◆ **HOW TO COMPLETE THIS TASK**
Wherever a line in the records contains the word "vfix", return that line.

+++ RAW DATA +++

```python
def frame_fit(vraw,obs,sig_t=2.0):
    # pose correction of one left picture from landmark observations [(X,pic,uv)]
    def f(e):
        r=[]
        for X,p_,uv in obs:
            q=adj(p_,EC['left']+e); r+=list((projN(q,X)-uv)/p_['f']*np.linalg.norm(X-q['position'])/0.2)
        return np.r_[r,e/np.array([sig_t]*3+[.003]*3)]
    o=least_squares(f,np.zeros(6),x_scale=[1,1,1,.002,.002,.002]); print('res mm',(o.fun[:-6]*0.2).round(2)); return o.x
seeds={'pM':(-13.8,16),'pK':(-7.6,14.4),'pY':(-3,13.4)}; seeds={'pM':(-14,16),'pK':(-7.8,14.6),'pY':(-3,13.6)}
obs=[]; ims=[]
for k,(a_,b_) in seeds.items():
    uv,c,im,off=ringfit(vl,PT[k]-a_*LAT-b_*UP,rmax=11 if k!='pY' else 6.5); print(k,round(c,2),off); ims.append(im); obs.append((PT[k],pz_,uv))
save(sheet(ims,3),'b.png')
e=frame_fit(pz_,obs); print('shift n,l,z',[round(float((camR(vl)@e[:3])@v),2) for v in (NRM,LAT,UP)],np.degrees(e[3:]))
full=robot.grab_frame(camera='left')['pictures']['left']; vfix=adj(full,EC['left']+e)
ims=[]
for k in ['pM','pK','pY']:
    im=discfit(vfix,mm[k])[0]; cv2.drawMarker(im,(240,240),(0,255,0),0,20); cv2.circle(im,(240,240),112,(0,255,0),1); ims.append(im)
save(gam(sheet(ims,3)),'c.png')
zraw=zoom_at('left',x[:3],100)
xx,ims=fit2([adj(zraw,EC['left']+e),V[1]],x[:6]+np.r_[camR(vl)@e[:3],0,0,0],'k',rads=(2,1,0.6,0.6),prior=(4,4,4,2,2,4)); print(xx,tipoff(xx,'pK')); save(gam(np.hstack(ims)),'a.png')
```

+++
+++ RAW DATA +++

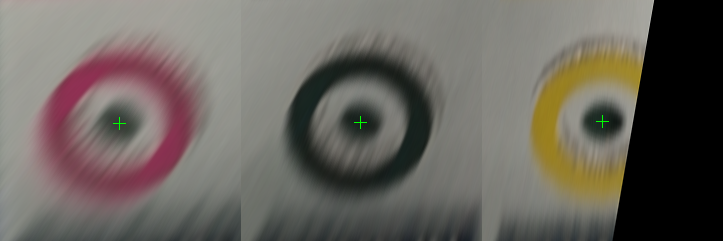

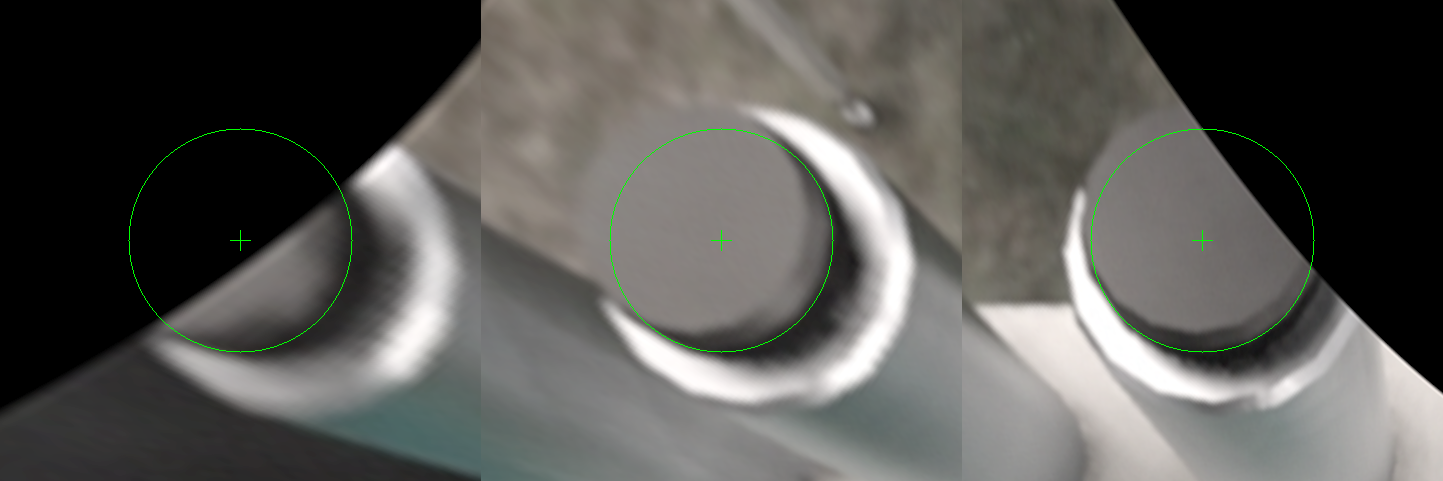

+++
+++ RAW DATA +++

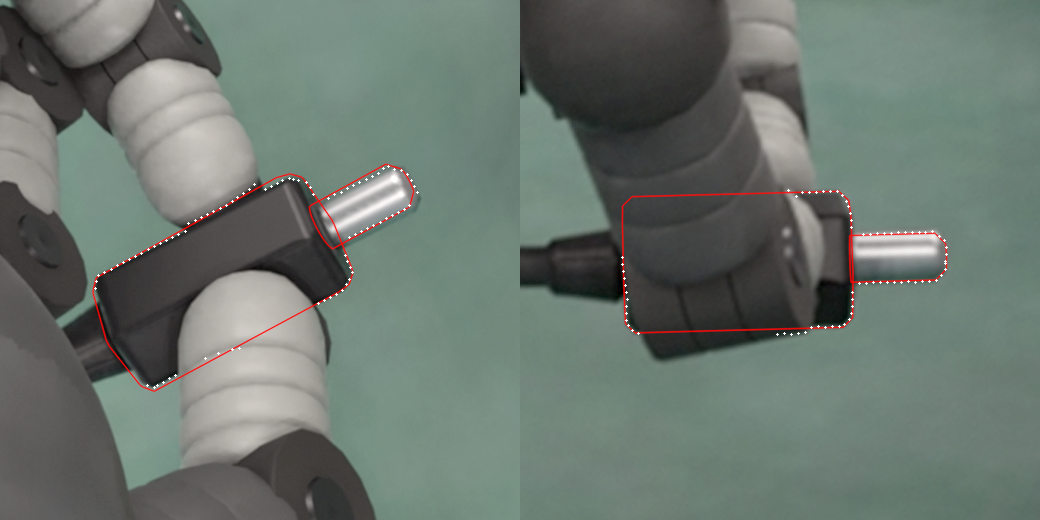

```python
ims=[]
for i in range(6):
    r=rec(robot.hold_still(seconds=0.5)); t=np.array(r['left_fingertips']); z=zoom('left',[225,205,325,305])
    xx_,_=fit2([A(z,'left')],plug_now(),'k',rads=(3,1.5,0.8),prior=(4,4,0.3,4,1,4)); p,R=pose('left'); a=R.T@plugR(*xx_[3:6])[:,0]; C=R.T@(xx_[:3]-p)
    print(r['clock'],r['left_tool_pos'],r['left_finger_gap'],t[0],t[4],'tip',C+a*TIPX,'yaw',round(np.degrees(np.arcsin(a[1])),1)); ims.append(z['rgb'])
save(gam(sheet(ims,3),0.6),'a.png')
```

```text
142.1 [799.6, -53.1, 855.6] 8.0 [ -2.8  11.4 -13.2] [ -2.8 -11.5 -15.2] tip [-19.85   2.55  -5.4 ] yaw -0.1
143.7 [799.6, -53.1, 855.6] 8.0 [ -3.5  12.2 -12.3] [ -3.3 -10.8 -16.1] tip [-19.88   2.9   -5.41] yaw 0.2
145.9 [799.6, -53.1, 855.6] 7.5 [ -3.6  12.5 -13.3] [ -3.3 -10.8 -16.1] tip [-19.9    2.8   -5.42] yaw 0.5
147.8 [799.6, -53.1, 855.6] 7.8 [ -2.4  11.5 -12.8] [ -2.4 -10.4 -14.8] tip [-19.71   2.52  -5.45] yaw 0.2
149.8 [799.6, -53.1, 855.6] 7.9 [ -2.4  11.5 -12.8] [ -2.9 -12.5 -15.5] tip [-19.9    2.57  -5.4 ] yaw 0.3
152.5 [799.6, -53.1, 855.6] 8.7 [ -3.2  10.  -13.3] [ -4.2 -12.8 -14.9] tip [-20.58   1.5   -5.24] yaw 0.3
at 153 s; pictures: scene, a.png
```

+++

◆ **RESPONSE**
full=robot.grab_frame(camera='left')['pictures']['left']; vfix=adj(full,EC['left']+e)
    im=discfit(vfix,mm[k])[0]; cv2.drawMarker(im,(240,240),(0,255,0),0,20); cv2.circle(im,(240,240),112,(0,255,0),1); ims.append(im)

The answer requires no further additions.